Long before Eric Kirkwood of Kansas City, Kansas, had his first sickle cell crisis at age 17, he knew about the pain caused by the disease. His uncle and sister had the genetic disorder, which causes blood cells to clump together and cut off circulation, leaving many patients with pain they describe like being squeezed in a vise.
“I’ve been in so much pain that I’m like ‘Why am I not dying?’” Kirkwood said. “It’s really like torture.”
For the 100,000 mostly black people in the United States who have sickle cell disease, the combination of acute crises and chronic pain can be debilitating.
Treatment guidelines allow for high levels of opioids, but many sickle cell patients are now worried where recent crackdowns on opioids will leave them, particularly after a long history of misunderstanding about the disease.
Sickle cell can cut life expectancy by decades, and, until recently, treatment was mostly palliative care — treating the pain without much thought to the consequences.
Kirkwood found relief in opioids that were as dangerous as they were potent.
“Demerol was the bomb!” said Kirkwood, who’s now on the board of the Uriel E. Owens Sickle Cell Disease Association of the Midwest, created in honor of his uncle. “Something like that, it’s easy to get addicted to.”
Today, 40 years after Kirkwood’s first pain crisis, newer drugs that improve blood function have improved the quality of life for many patients, and concern about the harms of opioids have led sickle cell specialists to take different approaches to treating pain.
Nurse practitioner Donna McCurry, who has about 100 patients under her regular care at the Sickle Cell Center at Truman Medical Center Hospital Hill in Kansas City, Missouri, encourages alternate treatments like meditation, music and exercise, which have been found to reduce the need for opioid treatment in chronic pain patients.
“I’ve had a couple of people get off it altogether, after being on it for years, and their pain is better!” McCurry said.
At the clinic, McCurry encourages patients to try anything that might help, including visits from Cooper, a cheery golden retriever therapy dog, who recently snuggled up to Kenneth James, a jazz pianist recovering from a sickle cell crisis.
But getting people in pain to give up pills in favor of dogs or mantras isn’t easy.
These patients often have to take so many opioids that they develop high tolerances, and as a result may need opioids at doses that would be dangerous for other people.

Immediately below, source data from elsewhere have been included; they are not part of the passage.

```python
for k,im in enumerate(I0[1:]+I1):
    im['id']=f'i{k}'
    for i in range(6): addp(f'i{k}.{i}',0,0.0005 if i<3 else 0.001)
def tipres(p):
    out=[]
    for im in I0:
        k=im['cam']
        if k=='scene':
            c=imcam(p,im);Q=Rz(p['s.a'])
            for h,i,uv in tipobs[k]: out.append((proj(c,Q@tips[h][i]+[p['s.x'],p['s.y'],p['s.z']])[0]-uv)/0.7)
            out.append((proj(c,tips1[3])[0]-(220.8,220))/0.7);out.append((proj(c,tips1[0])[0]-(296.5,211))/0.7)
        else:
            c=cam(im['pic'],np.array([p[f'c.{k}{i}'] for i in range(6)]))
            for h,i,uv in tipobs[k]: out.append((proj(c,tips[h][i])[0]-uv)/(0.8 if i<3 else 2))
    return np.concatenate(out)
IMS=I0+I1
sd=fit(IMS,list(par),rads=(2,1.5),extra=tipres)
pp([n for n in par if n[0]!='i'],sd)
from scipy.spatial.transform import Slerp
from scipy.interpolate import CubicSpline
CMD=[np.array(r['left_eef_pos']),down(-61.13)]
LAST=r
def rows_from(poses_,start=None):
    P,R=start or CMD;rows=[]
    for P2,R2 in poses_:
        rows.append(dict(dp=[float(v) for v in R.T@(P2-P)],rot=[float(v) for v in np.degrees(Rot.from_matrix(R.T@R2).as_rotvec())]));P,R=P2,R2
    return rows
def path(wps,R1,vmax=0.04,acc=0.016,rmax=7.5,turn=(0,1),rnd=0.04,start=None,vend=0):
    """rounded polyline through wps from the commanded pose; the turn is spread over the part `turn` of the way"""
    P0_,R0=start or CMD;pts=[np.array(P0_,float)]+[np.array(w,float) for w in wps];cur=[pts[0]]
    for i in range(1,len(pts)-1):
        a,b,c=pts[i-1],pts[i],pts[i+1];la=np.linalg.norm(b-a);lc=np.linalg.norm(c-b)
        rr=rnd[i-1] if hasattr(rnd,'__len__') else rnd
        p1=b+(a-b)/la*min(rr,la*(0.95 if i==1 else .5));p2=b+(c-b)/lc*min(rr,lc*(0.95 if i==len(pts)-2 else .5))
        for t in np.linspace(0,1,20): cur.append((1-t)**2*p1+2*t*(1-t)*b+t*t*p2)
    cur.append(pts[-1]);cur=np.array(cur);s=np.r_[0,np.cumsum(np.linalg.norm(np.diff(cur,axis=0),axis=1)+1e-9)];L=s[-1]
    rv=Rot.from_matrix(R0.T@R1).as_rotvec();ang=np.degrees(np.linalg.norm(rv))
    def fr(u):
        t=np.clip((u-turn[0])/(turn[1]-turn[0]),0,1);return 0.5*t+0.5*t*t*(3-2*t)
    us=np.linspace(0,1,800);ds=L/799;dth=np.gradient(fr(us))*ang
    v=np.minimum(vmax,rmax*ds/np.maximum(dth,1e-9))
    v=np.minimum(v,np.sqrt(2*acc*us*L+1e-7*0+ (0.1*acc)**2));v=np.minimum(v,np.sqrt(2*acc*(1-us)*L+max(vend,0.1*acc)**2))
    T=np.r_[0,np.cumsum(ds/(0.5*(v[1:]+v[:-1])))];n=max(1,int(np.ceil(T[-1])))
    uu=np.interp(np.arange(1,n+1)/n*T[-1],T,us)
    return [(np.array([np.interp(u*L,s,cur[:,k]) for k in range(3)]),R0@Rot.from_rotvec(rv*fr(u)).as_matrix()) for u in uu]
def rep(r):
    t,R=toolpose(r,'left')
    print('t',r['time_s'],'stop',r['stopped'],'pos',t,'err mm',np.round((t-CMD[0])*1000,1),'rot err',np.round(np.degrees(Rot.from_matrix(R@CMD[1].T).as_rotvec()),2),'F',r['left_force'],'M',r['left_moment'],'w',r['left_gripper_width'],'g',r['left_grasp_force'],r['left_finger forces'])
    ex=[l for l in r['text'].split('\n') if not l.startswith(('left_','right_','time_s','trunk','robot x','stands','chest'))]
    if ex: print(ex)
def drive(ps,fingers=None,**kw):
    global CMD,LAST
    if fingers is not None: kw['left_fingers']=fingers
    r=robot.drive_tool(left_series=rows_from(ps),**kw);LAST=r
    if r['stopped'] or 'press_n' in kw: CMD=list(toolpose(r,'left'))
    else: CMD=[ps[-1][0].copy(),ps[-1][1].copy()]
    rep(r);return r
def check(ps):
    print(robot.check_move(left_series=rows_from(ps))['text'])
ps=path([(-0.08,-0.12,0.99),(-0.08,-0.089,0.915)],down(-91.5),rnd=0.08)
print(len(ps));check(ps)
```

Some doctors treat these patients with suspicion, said Dr. Biree Andemariam, chief medical officer for the Sickle Cell Disease Association of America. “Providers and emergency departments and hospitals who are not particularly familiar with [sickle cell disease] may wonder why the patient is asking for such high doses,” Andemariam says.
Along with a lack of knowledge about the disease, researchers have found that, in general, doctors in the U.S. underestimate black people’s pain and the amount of pain medication they need. A handful of recent studies suggest that treatment differences may result from medical providers’ unconscious racial biases or false beliefs about biological differences among races.
Sickle cell patients are no more likely to abuse opioids than many other chronic pain patients, according to a research review conducted by researchers at Thomas Jefferson University in Philadelphia, but lots of them, like James, have horror stories about trying to get treatment.
“I’ve had one doctor in the ER tell me that 30 to 40 percent of patients with sickle cell were drug addicts, and that’s not true,” James said.
The challenge of getting opioid treatment could become even more fraught now that some states are limiting opioid prescriptions, government agencies are rewriting opioid guidelines and some insurance companies have even stopped covering some opioids.
For James, the possibility of lawmakers or insurers taking pain medications away brings back bitter memories of being denied care.
“They’re saying, ‘Well, we don’t want you to have it no more.’ What do you mean you don’t want me to have it no more? I need that! At least to survive!” James said. “You don’t have it. You can’t relate, but you’re going to make the rules and the law. I don’t think that’s fair.”
Kirkwood recently told McCurry that his pain has been pretty manageable lately. He credits herbal medicine and transcendental meditation, although Kirkwood said he does need occasional opioids on bad days.
McCurry acknowledged that many of her patients couldn’t get by without opioids, but she wants to see them on the lowest doses possible. But instead of taking away their pills, she tries to coach them on improving their lives.
“I know I can help you change this ’cause I’ve seen it,” McCurry said she tells people. “I know you don’t have to struggle with this the way you are, if we could just get past this 'scrip thing.”